Senin, 04 Februari 2013


CILOK (Aci di Colok)
Oleh Candra Santika

Hari senin adalah hari yang sangat menyebalkan. kata siapa? Bagi Saya hari senin merupakan hari yang sangat di tunggu-tunggu. Karena, pada hari tersebut ada mata pelajaran yang saya senangi yakni pelajaran Bahasa Indonesia.
Di mulai oleh suara bel yang bunyinya seperti jam beker, Saya bersama teman-teman pun masuk ruangan kelas. Tidak lama kemudian datanglah Bapak Irvan Novian Rahadi S.pd selaku guru Bahasa Indonesia yang keren & gaul seperti vokalis GIGI band.
Kebetulan pada hari itu UAS sebentar lagi, pak Irvan pun tidak memberikan materi tetapi menyuruh Saya dan teman-teman pergi ke lapangan. Di lapangan atau di luar sekolah Saya dan teman-teman di tugaskan untuk membuat cerpen.
Inisiatif saya untuk membuat cerpen tertuju pada seorang pedagang cilok yang melintasi jalan dadaha.
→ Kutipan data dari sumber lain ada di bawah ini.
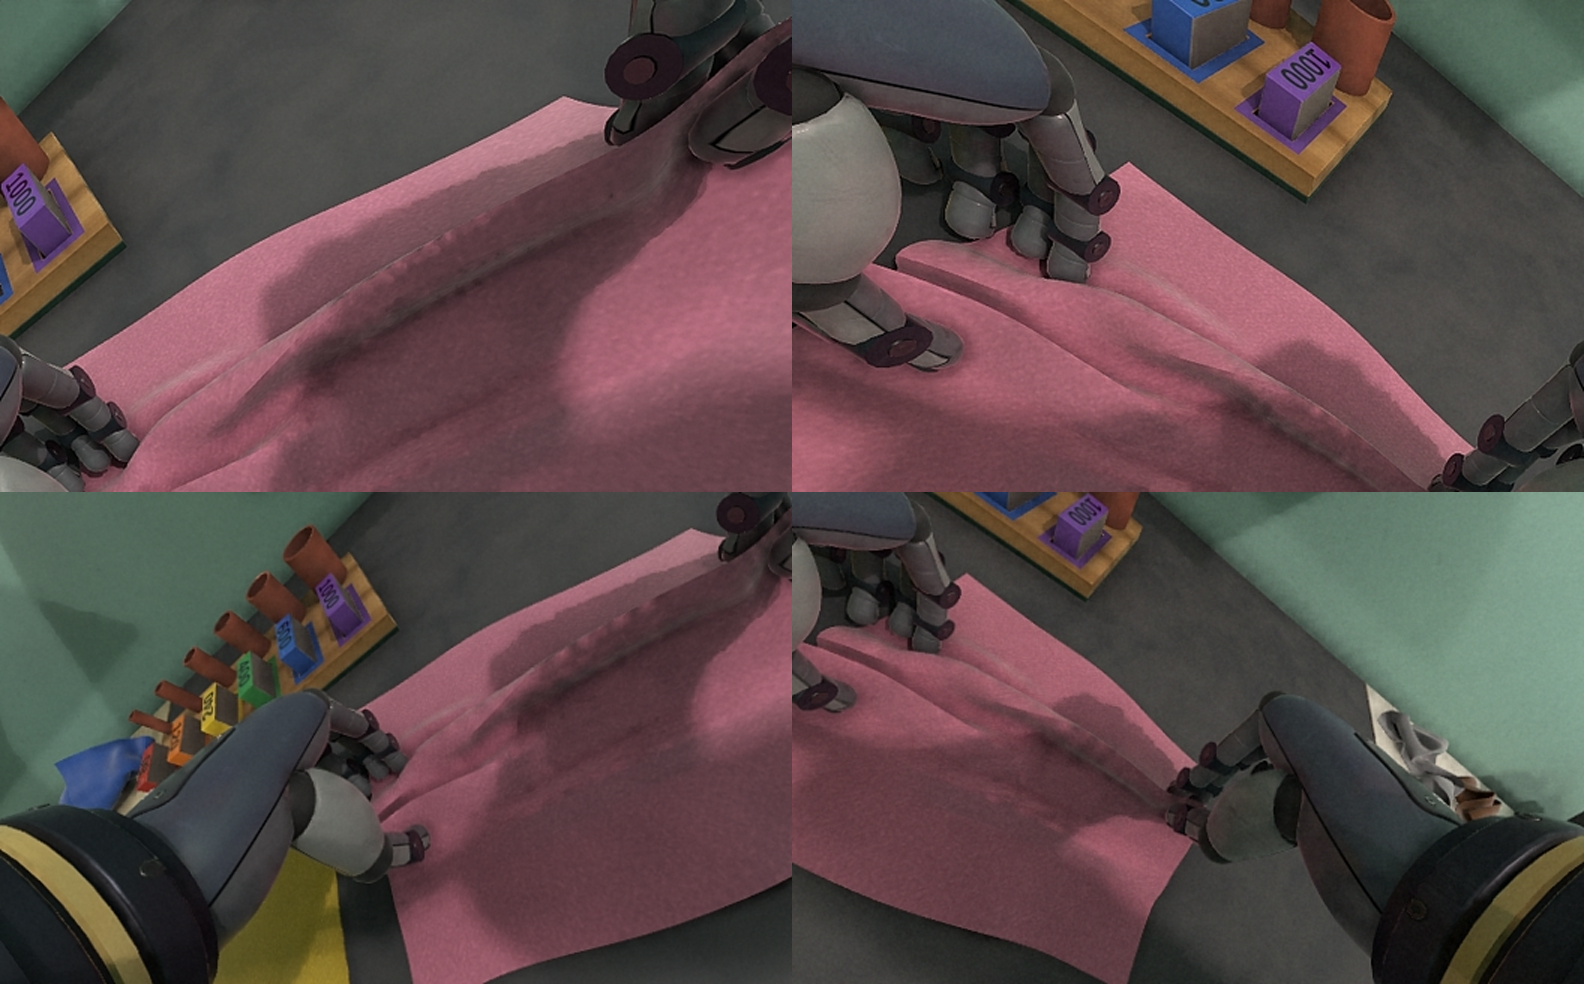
Mungkin asing di telinga kalian, cilok kepanjangan dari “aci di colok".
Di mulai dari sang pedagang tersebut membunyikan kentungannya,”tok-tok-tok !” begitulah bunyinya. Saya dan satu orang teman saya yang bernama Deri memanggil pedagang tersebut.
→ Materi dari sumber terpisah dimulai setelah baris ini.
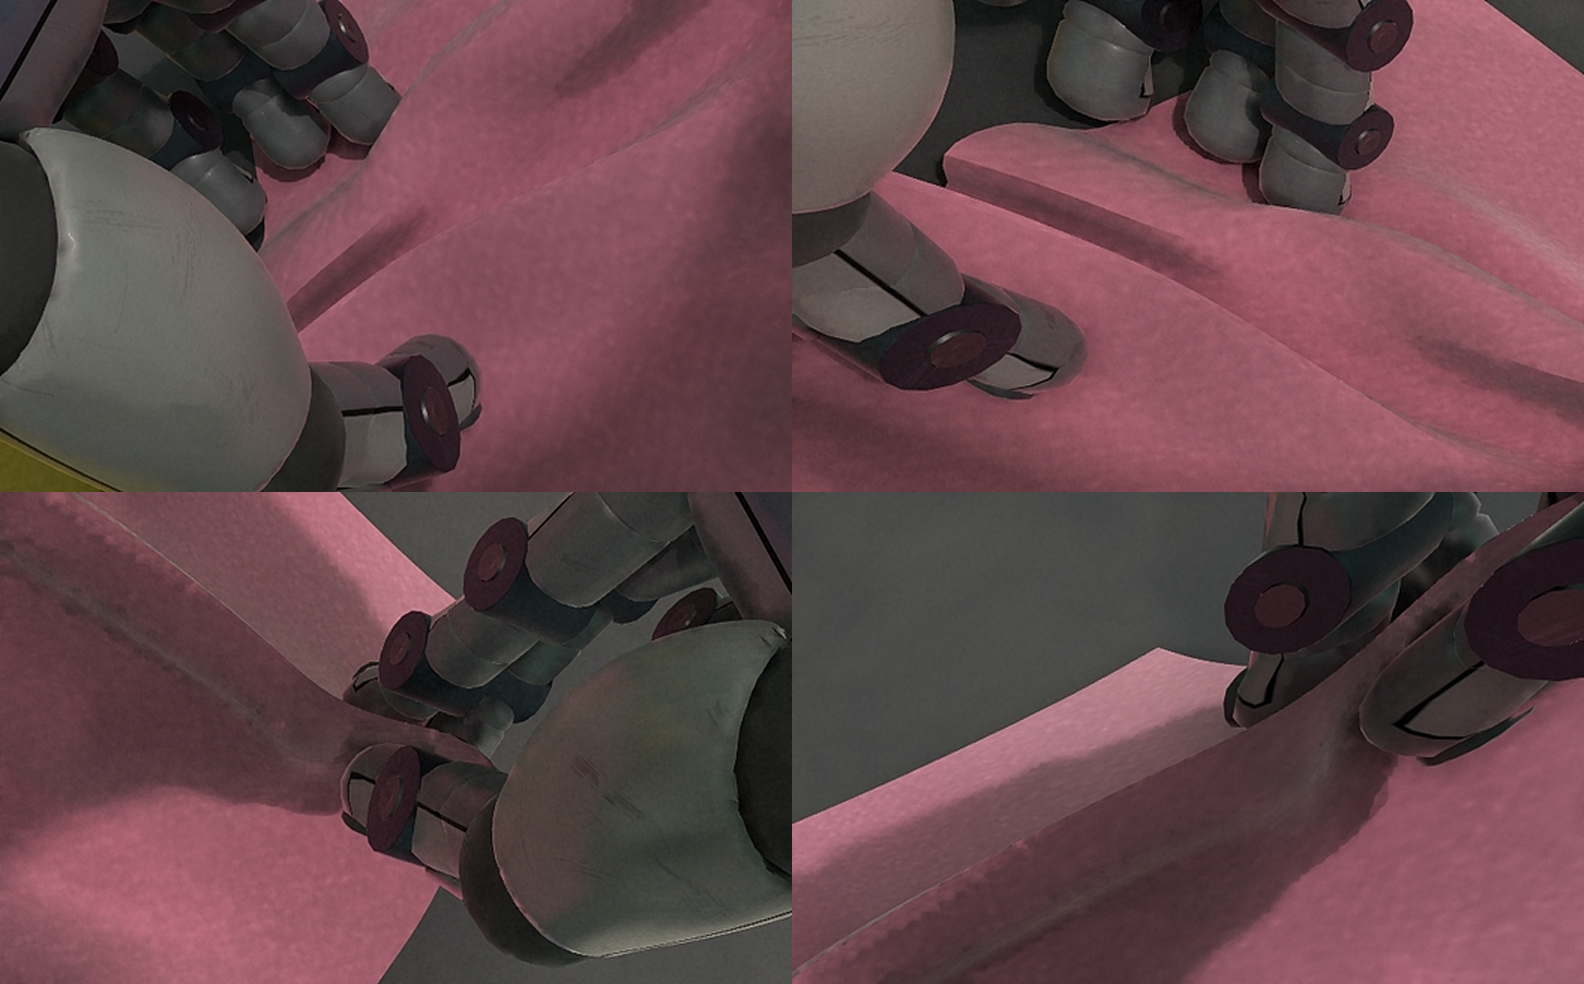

“Mang-mang cilok mang !” kata Deri sambil melambaikan tangannya. Lalu pedagang tersebut menghampiri Saya dan Deri.
Sedikit terlintas dari benak Saya, betapa kerasnya persaingan industri atau perdagangan khususnya di Negara kita tetapi pedagang makanan khas sunda ini tetap menggeluti bidang yang mungkin sudah bertahun-tahun ia keluti. Walaupun cuaca panas ataupun hujan ia terus mencari nafkah untuk menghidupi keluarganya. Sikap inilah yang patut kita contoh yang bertanggung jawab pada diri sendiri dan orang lain.
“Berapa satunya mang ?” kata Saya sambil mengambil uang dari sakunya.
“Rp.500 De”. Kata pedagang itu.
“Beli 2 saja mang !” kata Saya sambil memberikan uang Rp.1000 kepada pedagang tersebut.
Melihat Saya membeli cilok , Deri pun rasanya ingin merasakan sensasinya.
“Kalau semuanya kira-kira berapa ya mang ?” kata Deri seolah-olah serius. Lalu pedagang tersebut memikirkan jumlahnya.
“Beli 2 saja mang ?” kata Deri sambil tersenyum.
Setelah pedagang melayani, pedagang tersebut berjalan selangkah demi selangkah dengan penuh semangat mendorong gerobaknya untuk mencari lagi pembeli.